From time to time, I take advantage of educational conference-call opportunities that are made available by some of the leading cancer research and patient-support organizations. This afternoon, I listened to one that featured Dr. Owen O’Connor of Columbia University and Dr. Bruce Cheson of Georgetown University, both of them lymphoma specialists.
I’ve heard Dr. Cheson numerous times in the past (that's him to the left). Dr. O’Connor was a new name to me (see below for his photo).
The program was sponsored by CancerCare.org.
Often, my chief take-away after listening to such programs is to feel reassured that I’m pretty much on top of the subject of recent advances in lymphoma treatments. That, in itself, is encouraging.
Today, though, I actually heard a few things I hadn’t heard before. Or, if I did hear them before, they didn’t register with me.
The first has to do with the vexed question of what sub-type of NHL I actually have. My initial diagnosis was for small B-cell lymphoma, which is usually understood to be an indolent form of the disease (as is the relatively common follicular lymphoma). My second-opinion from a pathologist at Memorial Sloan-Kettering in New York, however, identified a significant number of large cells (more dangerous, but also more susceptible to curative treatment), which set me out on the chemotherapy journey on which I embarked in early 2006. The new diagnosis at the time was “diffuse mixed large and small B-cell.”
As a result, when I attend lymphoma educational conferences where they ask participants with B-cell NHL to break out into workshop groups, some follicular and others large B-cell, I never quite know where to go.
Today I heard Dr. O’Connor speak of the fact that, when it comes to diagnosis, there is often a significant gray area between high-grade (somewhat more aggressive) follicular lymphoma and diffuse large B-cell. He also said there are well-documented examples of “histologic transformation of follicular lymphoma,” which means that a patient’s disease actually changes fro one form to another.
I’m not saying that happened to me, necessarily. It’s just that it highlights how the pathology reports that doctors often present to patients with such certainty are sometimes as much an art as a science. Dr. O’Connor pointed out that, in the case of some patients, if you were to present the same pathology report to ten different pathologists, as many as three or four of them may differ from the others with respect to grading of the disease.

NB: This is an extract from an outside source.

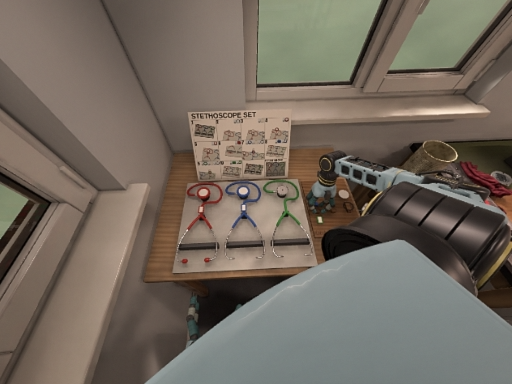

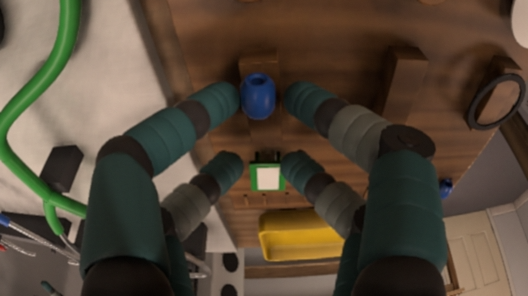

That would put me squarely in the gray area, it would seem. It also means I’m likely always to have difficulty deciding which workshop group to join.

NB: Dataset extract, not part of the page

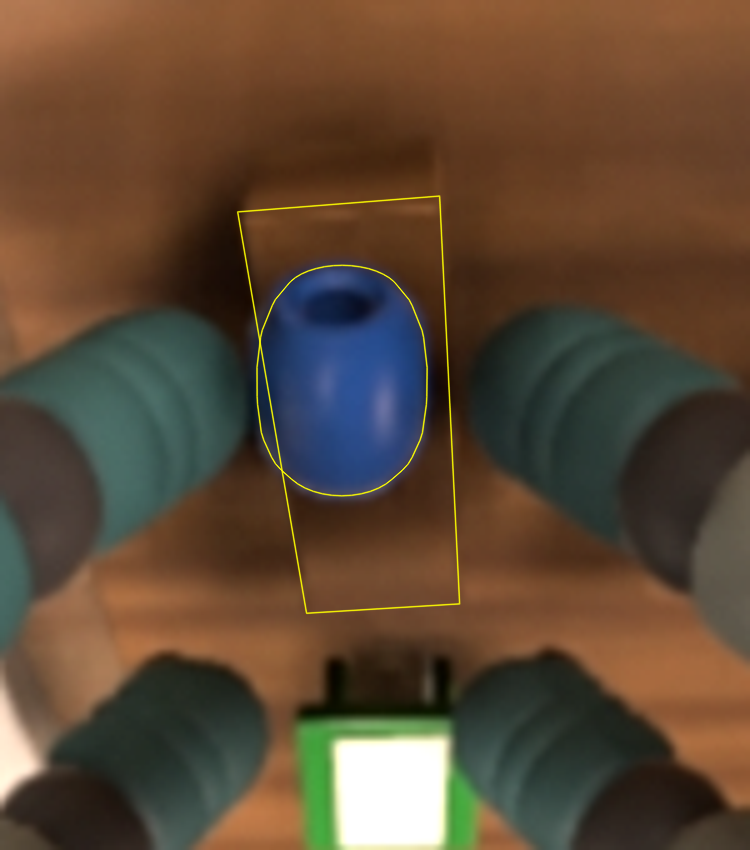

Generally, the news continues to be encouraging. Both doctors emphasized that, in the world of B-cell lymphoma, there are a great many treatments to choose from in the event of relapse. Here’s hoping I’ll never need them, but in case I do someday, it’s good to know there’s a choice.
They also made me feel like the R-CHOP treatment — harsh as it was — was, indeed, the most appropriate choice for me at the time. One of the callers in the question-and-answer session was wondering whether it’s best for a newly-diagnosed follicular lymphoma patient to start off with Rituxan only, rather than more traditional chemo agents. Dr. Cheson was quite clear that, the younger the patient is, the more important it is — all things being equal — to start with the harsher treatment first. Not only are the benefits likely to be longer-lasting with traditional chemo, but older patients are more likely to have difficulty tolerating it. So, it’s better to use it while you can, as a primary rather than a refractory treatment, while you’re relatively young.
I’ve often wondered, as well — especially as I speak to other patients whose disease is quiescent and who are pursuing long-term maintenance Rituxan treatments — whether watchful waiting continues to be the best course of action. Dr. Cheson put my mind at ease in that regard, by repeating news of some research studies I’ve already heard about. Specifically, these studies have found that, while maintenance Rituxan treatments may cause longer remissions, when everything is said and done, the overall survival rates of those who have had these monthly IV drips is no better than those who have not.
Anyway, it was a productive and reassuring hour to spend — even considering the ambiguity that goes along with living in the gray area. Thanks to the good folks at CancerCare for putting on such a useful program!